Eye, a co-production between MGM's American and UK offices, was filmed in England in 1965 by the great journeyman director J Lee Thompson. Thompson is most famous for the original Cape Fear and The Guns of Navarone, but for me his most interesting era was his period working with Charles Bronson, a nine-film venture which ran from 1977 to 1989. His only straight-up horror film (he had previously adapted a William Peter Blatty novel but it was a comedy), Eye of the Devil is laden with witchcraft, occultism, black magic, small village conspiracies and ritual sacrifice but at its center is the story of a woman desperate not to lose her husband. David Niven is a London-based vintner who learns the vineyards are failing at his ancestral grounds of Bellenac castle in France. He makes a hasty and melancholy departure, forcing wife Deborah Kerr to pack up the two kids and follow, despite the warning that locals at Bellenac "resent outsiders."
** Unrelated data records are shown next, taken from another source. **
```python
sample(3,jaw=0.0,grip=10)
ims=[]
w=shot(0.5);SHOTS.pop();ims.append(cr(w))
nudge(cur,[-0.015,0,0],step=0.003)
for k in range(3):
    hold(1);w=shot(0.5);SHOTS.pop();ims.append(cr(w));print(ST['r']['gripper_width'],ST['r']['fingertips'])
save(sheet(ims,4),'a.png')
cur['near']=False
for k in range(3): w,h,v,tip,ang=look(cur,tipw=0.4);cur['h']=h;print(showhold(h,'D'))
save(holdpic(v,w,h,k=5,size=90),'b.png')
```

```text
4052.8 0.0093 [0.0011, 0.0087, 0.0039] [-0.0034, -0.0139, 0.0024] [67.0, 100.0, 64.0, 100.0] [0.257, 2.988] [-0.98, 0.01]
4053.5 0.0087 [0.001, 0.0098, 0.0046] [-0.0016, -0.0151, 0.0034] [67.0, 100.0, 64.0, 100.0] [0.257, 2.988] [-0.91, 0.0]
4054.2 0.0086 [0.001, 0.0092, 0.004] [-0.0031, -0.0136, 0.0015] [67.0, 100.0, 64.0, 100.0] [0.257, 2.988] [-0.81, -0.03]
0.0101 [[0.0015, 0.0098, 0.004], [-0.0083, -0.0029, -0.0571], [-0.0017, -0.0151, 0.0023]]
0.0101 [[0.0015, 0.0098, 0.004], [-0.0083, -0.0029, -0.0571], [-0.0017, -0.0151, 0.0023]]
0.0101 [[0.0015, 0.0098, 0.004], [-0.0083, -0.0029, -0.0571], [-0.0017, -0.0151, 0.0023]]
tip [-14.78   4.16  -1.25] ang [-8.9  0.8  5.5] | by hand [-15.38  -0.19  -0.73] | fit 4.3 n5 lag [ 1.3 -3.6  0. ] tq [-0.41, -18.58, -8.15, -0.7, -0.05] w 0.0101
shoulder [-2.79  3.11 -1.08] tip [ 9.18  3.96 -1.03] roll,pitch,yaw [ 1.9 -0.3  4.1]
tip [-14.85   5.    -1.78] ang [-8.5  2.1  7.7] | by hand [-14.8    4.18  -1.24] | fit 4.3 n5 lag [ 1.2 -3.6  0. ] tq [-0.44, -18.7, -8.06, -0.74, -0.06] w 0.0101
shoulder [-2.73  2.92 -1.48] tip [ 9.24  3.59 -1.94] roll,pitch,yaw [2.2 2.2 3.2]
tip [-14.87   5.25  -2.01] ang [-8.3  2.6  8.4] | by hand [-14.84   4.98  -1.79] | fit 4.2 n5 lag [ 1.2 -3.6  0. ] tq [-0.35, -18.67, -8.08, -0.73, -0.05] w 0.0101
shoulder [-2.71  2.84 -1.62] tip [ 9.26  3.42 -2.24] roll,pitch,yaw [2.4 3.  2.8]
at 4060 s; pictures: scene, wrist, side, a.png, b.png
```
It doesn't take long after Kerr's arrival for this to be validated. Besides being politely shut out of affairs of the estate by her husband's aunt and summarily dismissed as an ignorant foreigner by creepy priest Donald Pleasance, she's menaced by large groups of field workers who stand among the crops staring at her motionlessly (no wonder the vineyards have failed – get back to work!) Her husband grows further and more distant from her, drowning deeper into a mysterious despondency. And to make matters worse, two weirdoes in black are roaming the grounds turning toads into doves and then shooting them with a bow and arrow.

"Sharon was asked to play this very difficult role, of a rather witchlike person," Thompson stated in All Eyes on Sharon Tate, a studio-produced short publicizing its potential new starlet. "It was asking a newcomer to do a lot. She (took) direction beautifully. Very soon she began to realize that the camera was a friend." It's evident in the first of her two major scenes that the feeling was mutual. As castle groupie Odile de Caray, Tate is gorgeously framed and luminously photographed in black and white; her onscreen presence is effortlessly mesmerizing. Clad in black tights with high boots and jagged-stone medallion around her neck, her hypnotic movements are mirrored by the camera. Previously stuck in radically-angled (read: tilted) but static shots of other actors, the movie comes alive in Tate's close-ups. She moves her head and the camera follows, but wearily – because her eyes stay in the same place. What Thompson referred to in the short as Sharon's "star projection" is actually something more controlling: while her character's dialogue bewitches Kerr, her residence alone is enough to determine the motion of the shot.

In her first major scene, Kerr’s children find Tate sitting by a pond outside the castle. She disparages Kerr’s prediction of rain with the slow and enchanting declaration: "If it does the rain will not last, madam. These are not life-giving clouds." Life, as it develops later on in the film, has a natural partner in death. Just as Odile magically transforms an ugly toad into a handsome dove, her brother Christian (David Hemmings, looking more androgynous than ever) uses his archer skills to slay the birds, which the siblings then offer as sacrifice in pagan rituals in the deep bowels of the castle. To them, the cycle of life at Bellenec is simple: you were created here, you were nurtured by us, and in turn you must resign the life we've given you to allow nature to flourish. This is bad news for Niven, whose role in tending to the failing harvest may involve a little more than just walking around the fields squeezing grapes. He's part of something bigger – ancient, according to Pleasance – something Kerr is trying to uncover and everybody else is trying to keep her from meddling with, which Tate has been assigned to scare her away from.